The textbook by Boyd and Vandenberghe (Boyd & Vandenberghe, 2004) is an excellent and widely-used introduction to convex optimization. It covers convex sets, convex functions, duality, and optimality conditions in detail, and emphasizes geometric intuition and practical modeling. Many of the definitions and examples in this chapter are inspired by this text.
Nesterov’s Introductory Lectures on Convex Programming (Nesterov, 2004) provides a more mathematically rigorous treatment, including several key lemmas on smooth and strongly convex functions (Lemma 1.4 and Lemma 1.5) that are presented in this chapter. It is particularly useful for readers interested in complexity analysis and the theoretical underpinnings of first-order methods.

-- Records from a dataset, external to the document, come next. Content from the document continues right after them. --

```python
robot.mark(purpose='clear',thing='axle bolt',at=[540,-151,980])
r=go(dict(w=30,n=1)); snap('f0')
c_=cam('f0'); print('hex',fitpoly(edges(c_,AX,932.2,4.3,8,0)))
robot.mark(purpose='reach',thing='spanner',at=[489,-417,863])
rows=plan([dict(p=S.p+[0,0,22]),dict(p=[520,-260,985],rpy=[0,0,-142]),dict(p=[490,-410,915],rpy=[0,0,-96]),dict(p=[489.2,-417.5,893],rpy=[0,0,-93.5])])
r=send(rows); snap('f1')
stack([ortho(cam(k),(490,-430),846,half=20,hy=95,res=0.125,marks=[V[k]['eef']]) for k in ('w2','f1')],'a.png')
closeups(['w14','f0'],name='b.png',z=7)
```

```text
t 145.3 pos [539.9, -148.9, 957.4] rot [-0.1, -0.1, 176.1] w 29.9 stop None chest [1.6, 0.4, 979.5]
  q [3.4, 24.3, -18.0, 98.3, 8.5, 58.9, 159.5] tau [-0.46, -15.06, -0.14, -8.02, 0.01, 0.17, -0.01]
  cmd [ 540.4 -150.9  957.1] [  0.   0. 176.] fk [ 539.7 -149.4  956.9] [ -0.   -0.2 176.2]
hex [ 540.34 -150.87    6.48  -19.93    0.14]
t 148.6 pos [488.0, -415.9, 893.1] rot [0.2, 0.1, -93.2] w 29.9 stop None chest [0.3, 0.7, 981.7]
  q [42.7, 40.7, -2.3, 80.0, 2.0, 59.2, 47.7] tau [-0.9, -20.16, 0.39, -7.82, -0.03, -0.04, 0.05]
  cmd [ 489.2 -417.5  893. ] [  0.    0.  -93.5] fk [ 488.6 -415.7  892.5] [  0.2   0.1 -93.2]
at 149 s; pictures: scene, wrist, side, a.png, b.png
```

Other notable references include the texts by Rockafellar (Rockafellar, 1970) and Bertsekas (Bertsekas, 2009), which offer deep insights into convex analysis, duality theory, and constrained optimization from a classical perspective.
The KKT condition is named after three mathematicians, William Karush, Harold W. Kuhn, and Albert W. Tucker. It was known due to Kuhn and Tucker, who first published the conditions in 1951 (Kuhn & Tucker, 2014). Later scholars discovered that the necessary conditions for this problem had been stated by Karush in his master’s thesis in 1939 (Karush, 1939). The Danskin Theorem originates from the work of Danskin (Danskin, 1967), while its generalized form for subdifferentiable cases is attributed to Bertsekas (Bertsekas, 2005).
References
Bertsekas, D. (2005). Control of uncertain systems with a set-membership description of the uncertainty.
Bertsekas, D. P. (2009). Convex Optimization Theory. Athena Scientific.
Boyd, S., & Vandenberghe, L. (2004). Convex Optimization. Cambridge University Press.
Danskin, J. M. (1967). The Theory of Max-min and Its Applications to Weapons Allocation Problems. Springer.
Karush, W. (1939). Minima of Functions of Several Variables with Inequalities as Side Constraints (M.Sc. thesis). University of Chicago, Department of Mathematics.
Kuhn, H. W., & Tucker, A. W. (2014). Nonlinear Programming. In G. Giorgi & T. H. Kjeldsen (Eds.), Traces and Emergence of Nonlinear Programming (pp. 247–258). Springer Basel. https://doi.org/10.1007/978-3-0348-0439-4_11
Nesterov, Y. (2004). Introductory Lectures on Convex Programming: A Basic Course. Springer.
Rockafellar, R. T. (1970). Convex Analysis. Princeton University Press.